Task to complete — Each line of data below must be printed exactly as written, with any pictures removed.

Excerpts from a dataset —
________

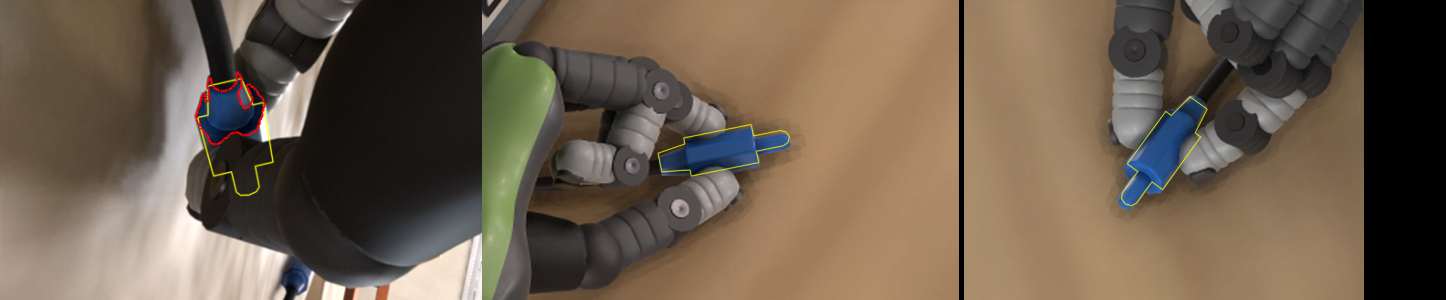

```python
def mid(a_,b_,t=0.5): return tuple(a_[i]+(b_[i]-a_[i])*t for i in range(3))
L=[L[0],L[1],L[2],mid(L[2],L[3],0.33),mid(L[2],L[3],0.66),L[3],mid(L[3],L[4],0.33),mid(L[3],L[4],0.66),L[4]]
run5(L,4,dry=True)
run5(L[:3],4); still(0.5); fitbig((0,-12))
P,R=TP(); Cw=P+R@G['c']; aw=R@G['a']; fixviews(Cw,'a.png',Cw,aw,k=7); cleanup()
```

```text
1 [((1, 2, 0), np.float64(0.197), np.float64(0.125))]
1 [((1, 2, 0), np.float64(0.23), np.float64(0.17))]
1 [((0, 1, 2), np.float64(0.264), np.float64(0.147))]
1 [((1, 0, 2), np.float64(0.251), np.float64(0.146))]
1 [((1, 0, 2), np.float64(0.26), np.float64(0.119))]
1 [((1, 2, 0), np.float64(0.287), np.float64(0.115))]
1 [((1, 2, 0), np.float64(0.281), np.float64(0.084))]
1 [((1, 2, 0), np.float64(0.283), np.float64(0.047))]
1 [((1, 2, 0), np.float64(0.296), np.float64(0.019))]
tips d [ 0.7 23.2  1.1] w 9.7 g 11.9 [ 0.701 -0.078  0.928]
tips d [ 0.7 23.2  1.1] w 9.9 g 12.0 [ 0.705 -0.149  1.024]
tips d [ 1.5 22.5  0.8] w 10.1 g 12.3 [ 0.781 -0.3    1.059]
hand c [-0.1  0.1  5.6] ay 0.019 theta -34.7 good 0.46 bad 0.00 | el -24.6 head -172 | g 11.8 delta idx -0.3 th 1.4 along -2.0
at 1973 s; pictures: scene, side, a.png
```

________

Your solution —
```python
def mid(a_,b_,t=0.5): return tuple(a_[i]+(b_[i]-a_[i])*t for i in range(3))
L=[L[0],L[1],L[2],mid(L[2],L[3],0.33),mid(L[2],L[3],0.66),L[3],mid(L[3],L[4],0.33),mid(L[3],L[4],0.66),L[4]]
run5(L,4,dry=True)
run5(L[:3],4); still(0.5); fitbig((0,-12))
P,R=TP(); Cw=P+R@G['c']; aw=R@G['a']; fixviews(Cw,'a.png',Cw,aw,k=7); cleanup()
```

```text
1 [((1, 2, 0), np.float64(0.197), np.float64(0.125))]
1 [((1, 2, 0), np.float64(0.23), np.float64(0.17))]
1 [((0, 1, 2), np.float64(0.264), np.float64(0.147))]
1 [((1, 0, 2), np.float64(0.251), np.float64(0.146))]
1 [((1, 0, 2), np.float64(0.26), np.float64(0.119))]
1 [((1, 2, 0), np.float64(0.287), np.float64(0.115))]
1 [((1, 2, 0), np.float64(0.281), np.float64(0.084))]
1 [((1, 2, 0), np.float64(0.283), np.float64(0.047))]
1 [((1, 2, 0), np.float64(0.296), np.float64(0.019))]
tips d [ 0.7 23.2  1.1] w 9.7 g 11.9 [ 0.701 -0.078  0.928]
tips d [ 0.7 23.2  1.1] w 9.9 g 12.0 [ 0.705 -0.149  1.024]
tips d [ 1.5 22.5  0.8] w 10.1 g 12.3 [ 0.781 -0.3    1.059]
hand c [-0.1  0.1  5.6] ay 0.019 theta -34.7 good 0.46 bad 0.00 | el -24.6 head -172 | g 11.8 delta idx -0.3 th 1.4 along -2.0
at 1973 s; pictures: scene, side, a.png
```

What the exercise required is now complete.